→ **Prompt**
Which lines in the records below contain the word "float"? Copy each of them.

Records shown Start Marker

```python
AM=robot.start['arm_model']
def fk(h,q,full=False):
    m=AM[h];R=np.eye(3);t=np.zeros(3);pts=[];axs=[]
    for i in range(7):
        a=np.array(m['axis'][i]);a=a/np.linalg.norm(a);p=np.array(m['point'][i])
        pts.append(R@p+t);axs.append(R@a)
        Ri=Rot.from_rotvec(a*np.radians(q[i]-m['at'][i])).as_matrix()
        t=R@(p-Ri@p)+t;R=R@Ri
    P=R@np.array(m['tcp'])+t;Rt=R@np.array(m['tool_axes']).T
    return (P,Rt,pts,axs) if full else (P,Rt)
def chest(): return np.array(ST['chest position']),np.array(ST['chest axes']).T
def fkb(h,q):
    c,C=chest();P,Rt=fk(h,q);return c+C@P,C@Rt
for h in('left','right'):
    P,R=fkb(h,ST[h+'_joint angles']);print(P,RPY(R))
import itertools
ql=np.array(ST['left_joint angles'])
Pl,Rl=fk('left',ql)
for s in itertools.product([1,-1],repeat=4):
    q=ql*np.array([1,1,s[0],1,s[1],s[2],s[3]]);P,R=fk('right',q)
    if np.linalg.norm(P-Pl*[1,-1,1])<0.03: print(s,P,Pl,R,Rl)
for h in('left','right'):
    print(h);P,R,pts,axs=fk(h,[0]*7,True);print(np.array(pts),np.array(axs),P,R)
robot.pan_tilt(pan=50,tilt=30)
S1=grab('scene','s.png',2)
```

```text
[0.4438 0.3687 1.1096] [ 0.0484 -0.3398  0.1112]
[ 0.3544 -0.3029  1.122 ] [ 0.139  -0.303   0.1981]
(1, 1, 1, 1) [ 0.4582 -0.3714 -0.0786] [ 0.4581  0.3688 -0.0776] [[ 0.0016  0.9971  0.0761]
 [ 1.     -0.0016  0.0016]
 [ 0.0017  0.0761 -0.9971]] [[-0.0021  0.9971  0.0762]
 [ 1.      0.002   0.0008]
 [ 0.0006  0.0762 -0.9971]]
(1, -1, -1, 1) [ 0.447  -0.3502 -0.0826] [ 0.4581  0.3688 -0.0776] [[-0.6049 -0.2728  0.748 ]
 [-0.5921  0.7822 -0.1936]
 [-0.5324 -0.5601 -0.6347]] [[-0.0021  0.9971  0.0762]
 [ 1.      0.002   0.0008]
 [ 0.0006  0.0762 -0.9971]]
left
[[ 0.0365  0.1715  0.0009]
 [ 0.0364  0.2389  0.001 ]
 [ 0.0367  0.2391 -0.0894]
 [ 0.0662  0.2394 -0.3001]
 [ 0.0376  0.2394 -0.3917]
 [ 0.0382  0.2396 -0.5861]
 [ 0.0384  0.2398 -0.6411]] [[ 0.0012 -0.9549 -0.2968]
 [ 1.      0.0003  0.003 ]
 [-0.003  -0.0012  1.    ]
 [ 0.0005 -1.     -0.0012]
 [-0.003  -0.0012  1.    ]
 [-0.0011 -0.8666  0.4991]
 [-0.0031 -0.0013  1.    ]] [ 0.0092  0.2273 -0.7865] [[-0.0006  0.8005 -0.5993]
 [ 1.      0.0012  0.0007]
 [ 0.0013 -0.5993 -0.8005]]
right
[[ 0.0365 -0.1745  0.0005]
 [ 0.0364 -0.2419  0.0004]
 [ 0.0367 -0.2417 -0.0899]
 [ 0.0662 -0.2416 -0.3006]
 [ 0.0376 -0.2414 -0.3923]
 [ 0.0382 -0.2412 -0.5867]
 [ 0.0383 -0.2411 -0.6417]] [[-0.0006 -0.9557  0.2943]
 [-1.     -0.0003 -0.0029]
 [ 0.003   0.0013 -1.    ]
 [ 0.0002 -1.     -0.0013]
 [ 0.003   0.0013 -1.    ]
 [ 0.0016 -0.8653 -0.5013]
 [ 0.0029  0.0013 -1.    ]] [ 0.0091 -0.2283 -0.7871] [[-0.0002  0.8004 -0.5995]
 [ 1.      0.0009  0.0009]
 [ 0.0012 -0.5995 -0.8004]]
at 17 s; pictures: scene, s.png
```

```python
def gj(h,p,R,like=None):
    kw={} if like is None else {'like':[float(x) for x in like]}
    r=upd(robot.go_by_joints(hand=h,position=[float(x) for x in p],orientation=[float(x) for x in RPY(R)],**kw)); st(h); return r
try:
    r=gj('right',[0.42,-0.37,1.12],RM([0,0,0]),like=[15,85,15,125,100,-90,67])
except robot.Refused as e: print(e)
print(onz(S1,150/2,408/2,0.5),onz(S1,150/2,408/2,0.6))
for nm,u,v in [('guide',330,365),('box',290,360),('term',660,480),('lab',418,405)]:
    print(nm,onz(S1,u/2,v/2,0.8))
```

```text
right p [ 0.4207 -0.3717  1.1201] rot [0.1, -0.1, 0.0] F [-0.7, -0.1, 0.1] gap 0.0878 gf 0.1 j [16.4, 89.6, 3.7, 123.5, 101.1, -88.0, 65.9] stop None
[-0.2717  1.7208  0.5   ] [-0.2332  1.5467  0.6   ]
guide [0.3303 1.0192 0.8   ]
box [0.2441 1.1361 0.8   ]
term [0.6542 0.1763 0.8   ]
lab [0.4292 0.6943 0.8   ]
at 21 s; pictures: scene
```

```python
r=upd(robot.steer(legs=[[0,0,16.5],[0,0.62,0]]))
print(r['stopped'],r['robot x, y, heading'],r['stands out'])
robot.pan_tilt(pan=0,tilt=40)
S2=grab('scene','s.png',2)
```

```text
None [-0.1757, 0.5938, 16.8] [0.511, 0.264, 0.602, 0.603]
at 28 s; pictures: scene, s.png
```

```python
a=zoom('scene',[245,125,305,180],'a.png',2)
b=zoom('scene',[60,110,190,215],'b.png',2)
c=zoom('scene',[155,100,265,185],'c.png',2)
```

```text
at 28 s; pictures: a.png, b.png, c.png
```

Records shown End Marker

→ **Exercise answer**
    kw={} if like is None else {'like':[float(x) for x in like]}
    r=upd(robot.go_by_joints(hand=h,position=[float(x) for x in p],orientation=[float(x) for x in RPY(R)],**kw)); st(h); return r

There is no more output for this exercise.